SINGAPORE – Ten family service centres will offer specialised services pooling support schemes that address issues related to marriage, finances and parenting in a bid to strengthen families.
Launched on Tuesday (Nov 9), the Strengthening Families Programme @ Family Service Centre (FAM @ FSC) programme brings together existing marriage and divorce support services, and introduces a new family counselling service for relationship issues.
FAM @ FSCs will bring together professionals trained in family counselling, financial counselling and psychology, who will work closely with the family service centres and social service offices to address complex cases.

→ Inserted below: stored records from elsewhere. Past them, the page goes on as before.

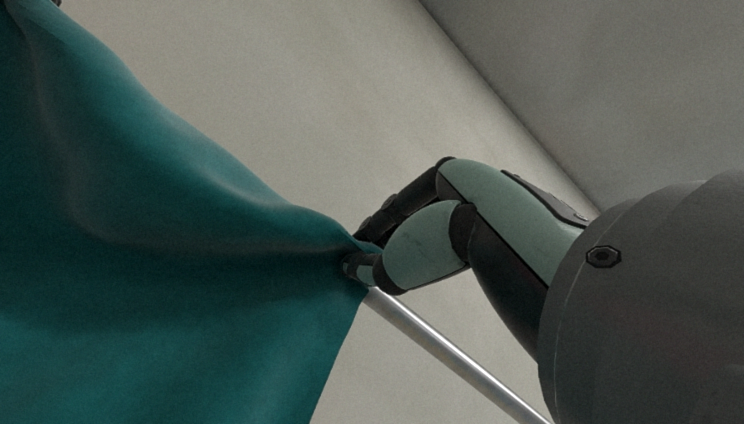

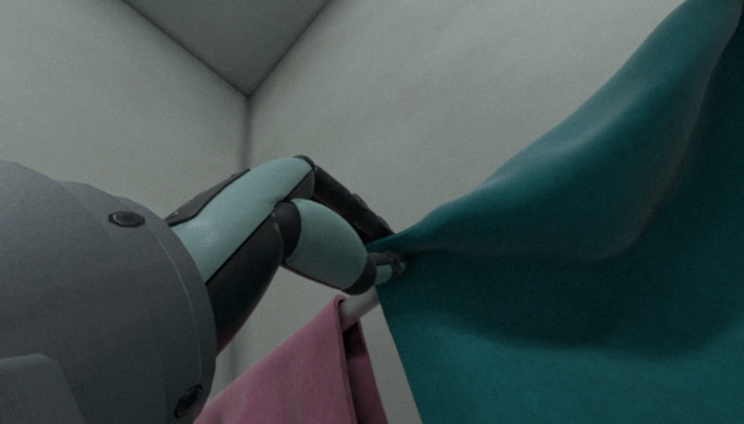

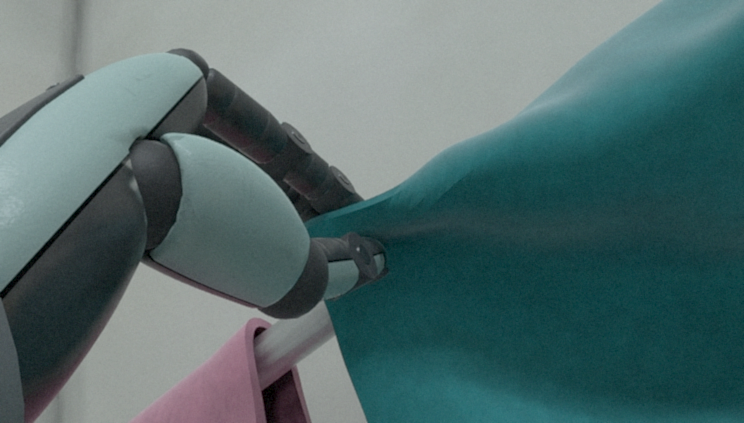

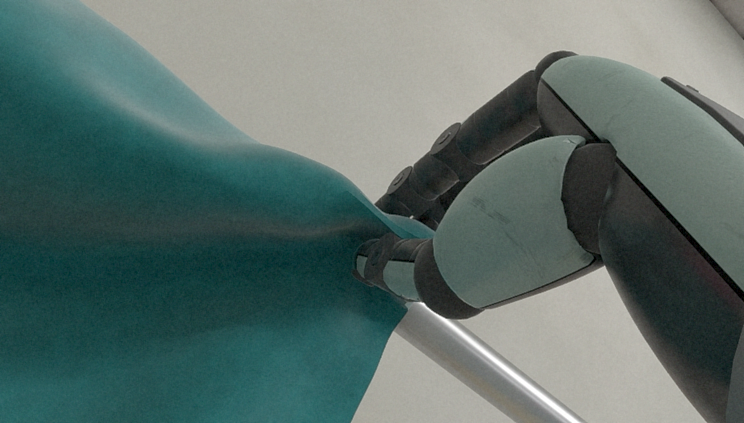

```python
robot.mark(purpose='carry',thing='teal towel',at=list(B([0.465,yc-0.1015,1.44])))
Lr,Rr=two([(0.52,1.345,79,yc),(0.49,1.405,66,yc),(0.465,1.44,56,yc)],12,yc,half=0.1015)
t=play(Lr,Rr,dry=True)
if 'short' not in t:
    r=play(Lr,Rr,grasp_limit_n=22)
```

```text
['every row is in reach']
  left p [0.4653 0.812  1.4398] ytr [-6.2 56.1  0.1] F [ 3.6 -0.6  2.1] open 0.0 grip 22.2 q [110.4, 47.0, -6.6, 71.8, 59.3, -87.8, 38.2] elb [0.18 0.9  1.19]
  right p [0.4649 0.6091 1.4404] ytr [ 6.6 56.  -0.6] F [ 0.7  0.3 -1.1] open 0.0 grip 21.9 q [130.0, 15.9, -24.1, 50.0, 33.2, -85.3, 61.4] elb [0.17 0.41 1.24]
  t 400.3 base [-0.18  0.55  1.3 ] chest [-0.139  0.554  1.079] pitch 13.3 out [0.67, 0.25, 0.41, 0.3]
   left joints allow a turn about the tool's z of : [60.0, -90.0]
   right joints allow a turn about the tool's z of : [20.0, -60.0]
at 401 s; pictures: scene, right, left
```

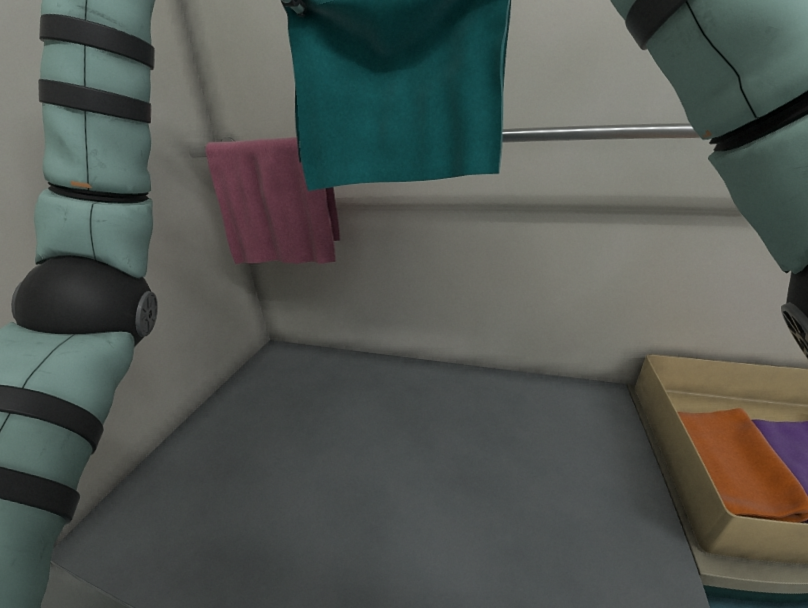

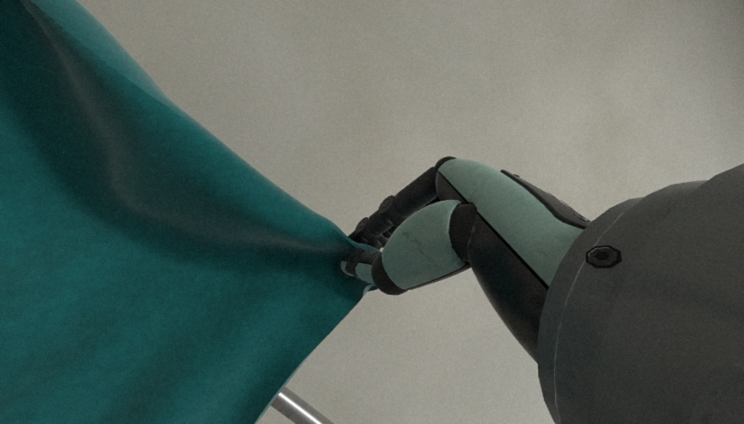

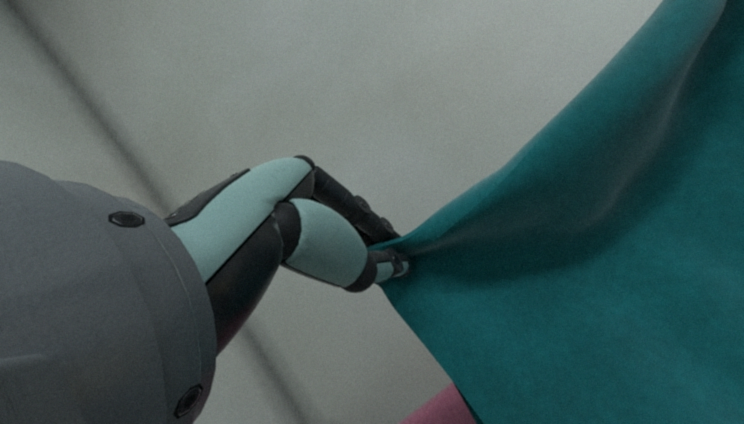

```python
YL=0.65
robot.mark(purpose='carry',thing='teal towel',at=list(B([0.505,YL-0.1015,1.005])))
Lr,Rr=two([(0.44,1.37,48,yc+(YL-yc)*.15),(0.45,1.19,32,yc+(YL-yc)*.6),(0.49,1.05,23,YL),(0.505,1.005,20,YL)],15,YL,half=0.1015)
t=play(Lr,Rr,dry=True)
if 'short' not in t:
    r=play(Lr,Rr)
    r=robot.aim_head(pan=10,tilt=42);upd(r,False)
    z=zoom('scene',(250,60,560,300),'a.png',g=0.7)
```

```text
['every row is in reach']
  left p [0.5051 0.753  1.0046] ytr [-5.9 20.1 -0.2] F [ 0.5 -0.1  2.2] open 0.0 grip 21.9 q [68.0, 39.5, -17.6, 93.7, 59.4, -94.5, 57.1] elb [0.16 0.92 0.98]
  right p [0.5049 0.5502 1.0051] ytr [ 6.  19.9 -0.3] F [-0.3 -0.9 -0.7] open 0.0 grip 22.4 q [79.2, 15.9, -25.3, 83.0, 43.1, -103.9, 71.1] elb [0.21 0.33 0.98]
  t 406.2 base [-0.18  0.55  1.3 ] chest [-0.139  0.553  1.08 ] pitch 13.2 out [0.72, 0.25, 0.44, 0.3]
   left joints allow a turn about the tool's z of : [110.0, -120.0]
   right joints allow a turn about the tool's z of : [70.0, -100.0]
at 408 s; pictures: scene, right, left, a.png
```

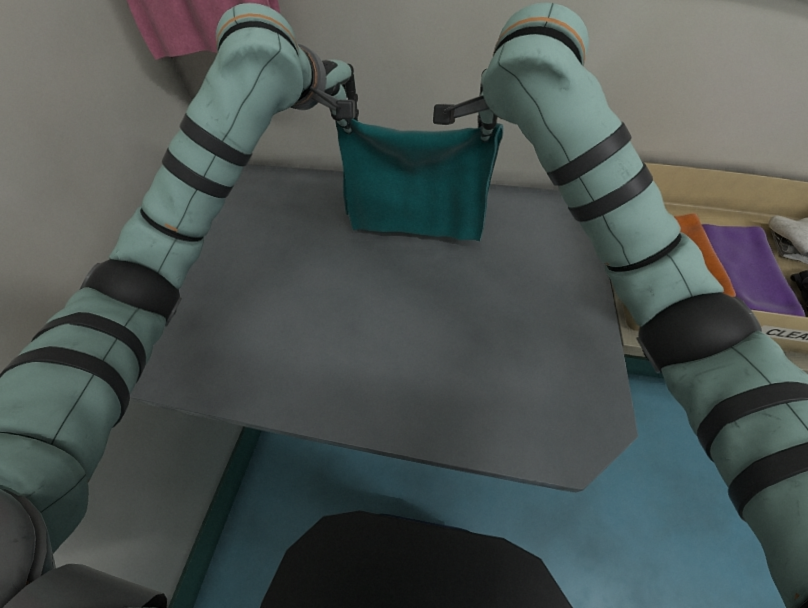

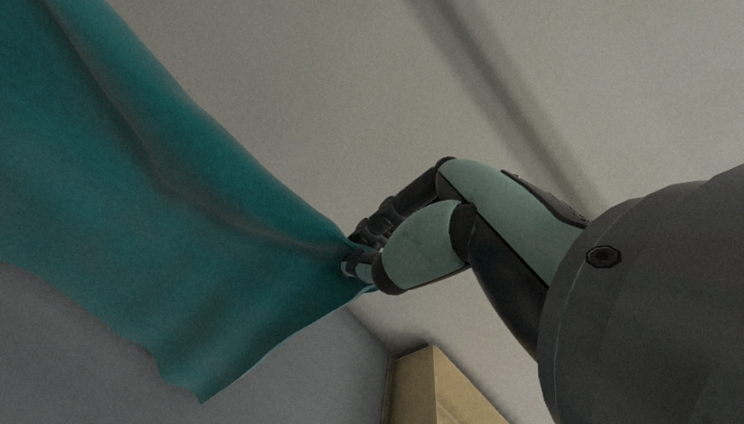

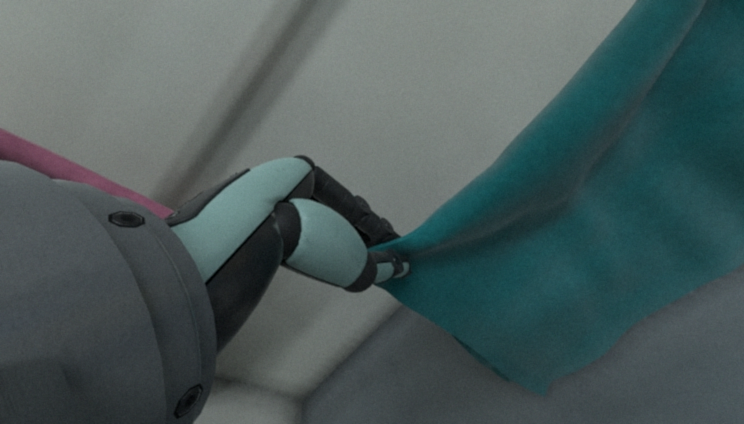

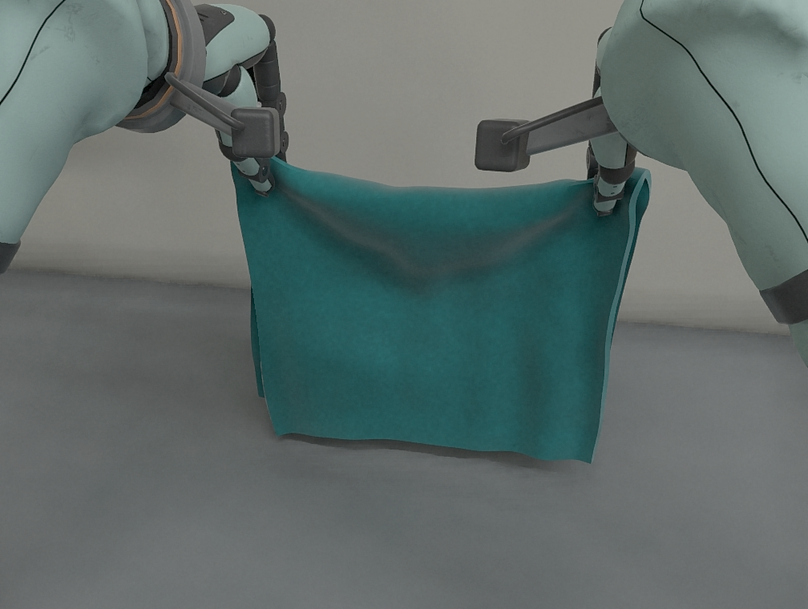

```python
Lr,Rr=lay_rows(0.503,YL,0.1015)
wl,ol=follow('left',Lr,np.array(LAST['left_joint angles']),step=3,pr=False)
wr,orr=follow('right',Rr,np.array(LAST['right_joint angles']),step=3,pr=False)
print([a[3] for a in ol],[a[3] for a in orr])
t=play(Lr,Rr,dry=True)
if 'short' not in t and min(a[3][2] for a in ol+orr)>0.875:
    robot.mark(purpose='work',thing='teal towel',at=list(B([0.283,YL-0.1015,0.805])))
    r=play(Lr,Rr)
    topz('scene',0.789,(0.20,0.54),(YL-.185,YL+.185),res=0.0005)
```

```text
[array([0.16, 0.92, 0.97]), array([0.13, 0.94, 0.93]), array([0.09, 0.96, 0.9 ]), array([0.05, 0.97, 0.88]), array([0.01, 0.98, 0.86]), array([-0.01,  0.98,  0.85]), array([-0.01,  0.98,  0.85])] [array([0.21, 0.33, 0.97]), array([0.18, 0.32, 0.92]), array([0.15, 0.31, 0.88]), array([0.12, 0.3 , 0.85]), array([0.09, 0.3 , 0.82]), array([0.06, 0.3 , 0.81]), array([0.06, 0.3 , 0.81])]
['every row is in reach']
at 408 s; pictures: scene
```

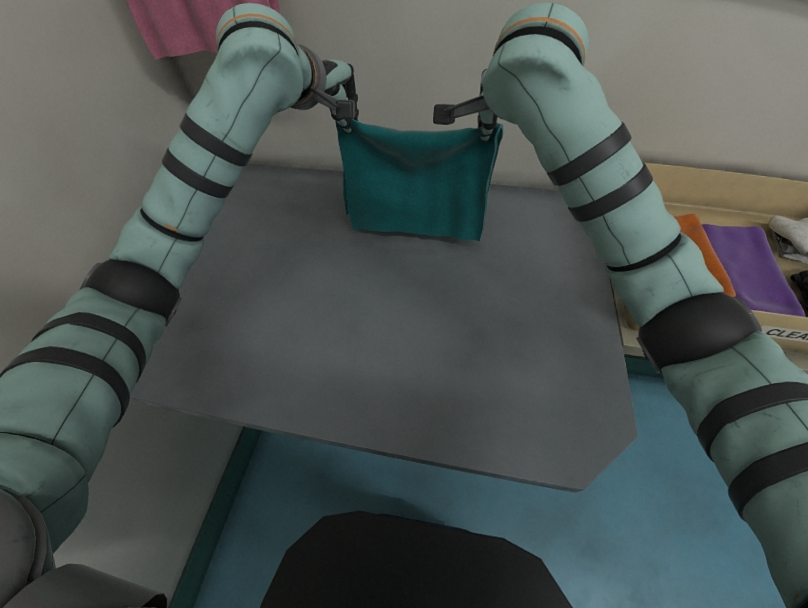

Speaking at the launch of the programme, Minister of State for Social and Family Development Sun Xueling noted the importance of improving the resilience of families in the light of issues brought on by the Covid-19 pandemic.
“It is not uncommon for families to face challenges and conflicts in their relationships. But relationships do not break down overnight. We can and must start early to mend the cracks and fissures in relationships as soon as they begin to surface, rather than allow them to fester and snowball.”
Ms Sun said the National Care Hotline has received about 50,000 calls since it was set up in April last year.
Meanwhile, the National Anti-Violence Helpline, which began operating in January, has received more than 5,300 calls.
Ms Sun said first responders on the helplines triage the calls and refer those who need case management services such as counselling to relevant centres like the FAM @ FSCs.
Eventually, the 10 FAM @ FSCs will offer services to 4,000 families.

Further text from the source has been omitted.